Теперь, после того, как он почти убедился, что человек в своем тленном теле заключает вечный, нетленный дух, в уме его выплывали нравственные законы добра и любви — вечные идеалы души человеческой, которые он всю жизнь топтал ногами. Теперь они снова засверкали в душе его, как звезды, и его больная совесть мучительно заметалась. Трепет и страх овладевали им при мысли, что все дела его снова восстанут из прошлого в царстве вечного света, где каждый предъявит иск на ответчика — его бессмертную душу. «Серафим — убийца!» — раздавались голоса вокруг него днем и по ночам; иногда он просыпался в ужасе, соскакивал с кровати и подойдя к образам, начинал читать Библию громким, но дрожащим голосом. Несмотря на все это, он отчаянно боролся с своими мыслями и тревогами, стараясь убедить себя, что все это вздор, что он просто находится под влиянием пламенной веры «кудесника», сына его, что ничего нет, ни Бога, ни черта, что умершая Клара превосходно гниет в могиле и что если ему показалось, что он ее видит, то что же из этого? Люди, находящиеся в белой горячке, тоже видят и чертей, и ангелов. Что-то в этом роде было и с ним — вот и все. В такие минуты он чувствовал себя снова сильным, принимался за дела и начинал снова покрикивать на рабочих, но, спустя короткое время, голова его опускалась на грудь и в уме, точно невидимый молоточек, стучала одна и та же мысль: зачем?

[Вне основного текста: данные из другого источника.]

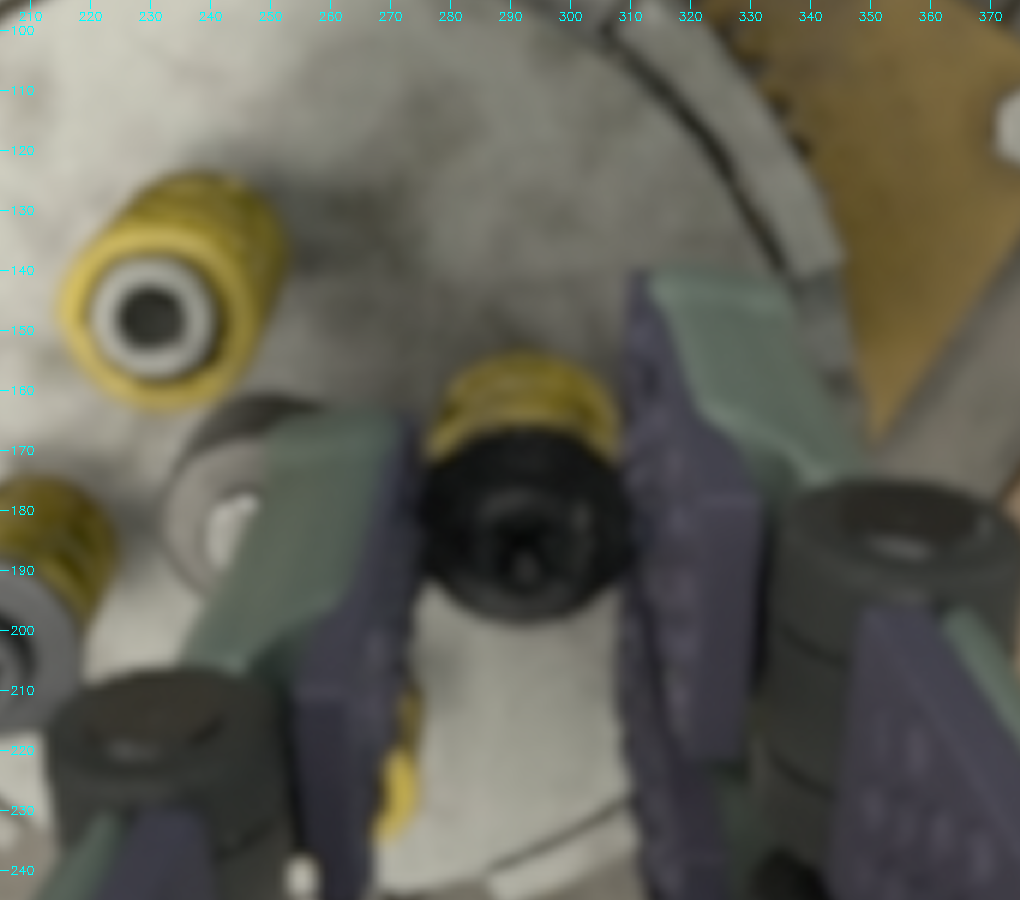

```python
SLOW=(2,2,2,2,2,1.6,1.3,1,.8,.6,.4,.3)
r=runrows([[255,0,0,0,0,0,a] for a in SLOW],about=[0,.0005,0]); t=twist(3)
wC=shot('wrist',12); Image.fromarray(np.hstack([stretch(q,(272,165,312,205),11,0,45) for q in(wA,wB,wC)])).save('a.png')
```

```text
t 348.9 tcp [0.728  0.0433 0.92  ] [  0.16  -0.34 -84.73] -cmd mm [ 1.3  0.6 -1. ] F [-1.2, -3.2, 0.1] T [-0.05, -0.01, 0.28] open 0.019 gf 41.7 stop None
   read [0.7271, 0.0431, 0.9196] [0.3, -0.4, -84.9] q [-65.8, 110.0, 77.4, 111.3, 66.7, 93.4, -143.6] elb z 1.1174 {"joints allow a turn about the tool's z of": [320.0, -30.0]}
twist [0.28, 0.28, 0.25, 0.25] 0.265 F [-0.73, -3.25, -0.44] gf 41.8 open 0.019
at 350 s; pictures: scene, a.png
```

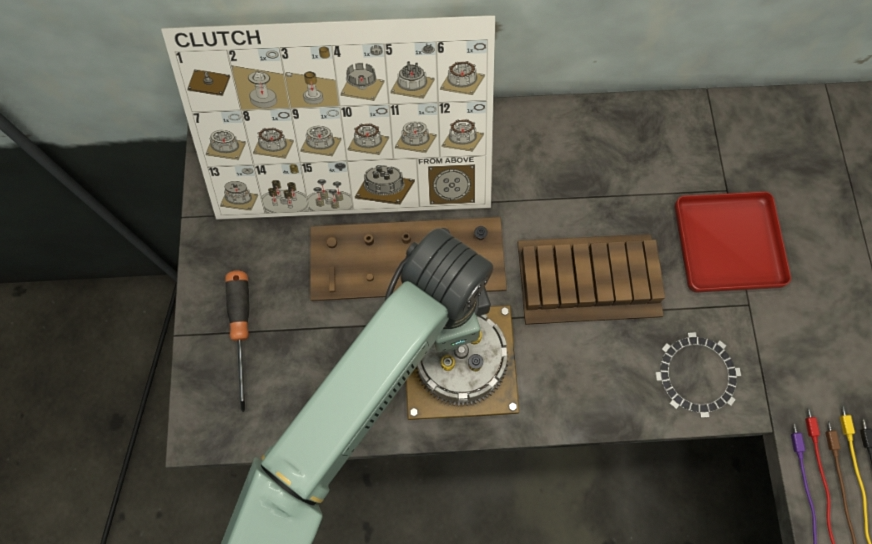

— Вот, значит, так и было, — заговорил Петр Артамонович, с любопытством внимательно всматривающийся в его лицо. — Привидение все шло далее по комнатам и вы за ним…
— Сто раз вам сказывал, — с выражением легкого гнева проговорил Колодников, нахмуривая брови, — шел за ним в шагах пяти, а оно как белый столб и все в лучах.
По губам управляющего пробежала чуть заметная хитрая улыбка и он сказал:
— Сынок ваш называет этот свет астральным, тот самый, в который облекаются души, как белой одеждой…
— Души облекаются! — воскликнул Колодников с негодованием. — Голову мою вы мутите нарочно или как?
Его маленькие глаза проницательно уставились в глаза управляющего, но последний с поддельным простодушием сказал:
— Эх, Серафим Модестович, стары мы с вами, а неверие- то, как дьявол, глубоко притаилось в вас. Уж чего больше, кажется: покойник поднялся из гроба.
— Покойник! — в сильном волнении снова воскликнул Колодников. — Да как может мертвый из могилы встать? Вон кладбище, — и он поднял руку, указывая на виднеющиеся кресты, — разройте могилы — все там лежат покойники и пальцем им не двинут.
Он с замиранием сердца ожидал ответа, страшась, что управляющий не согласится с такой несомненной очевидностью: тогда он уже совершенно не будет знать, что думать.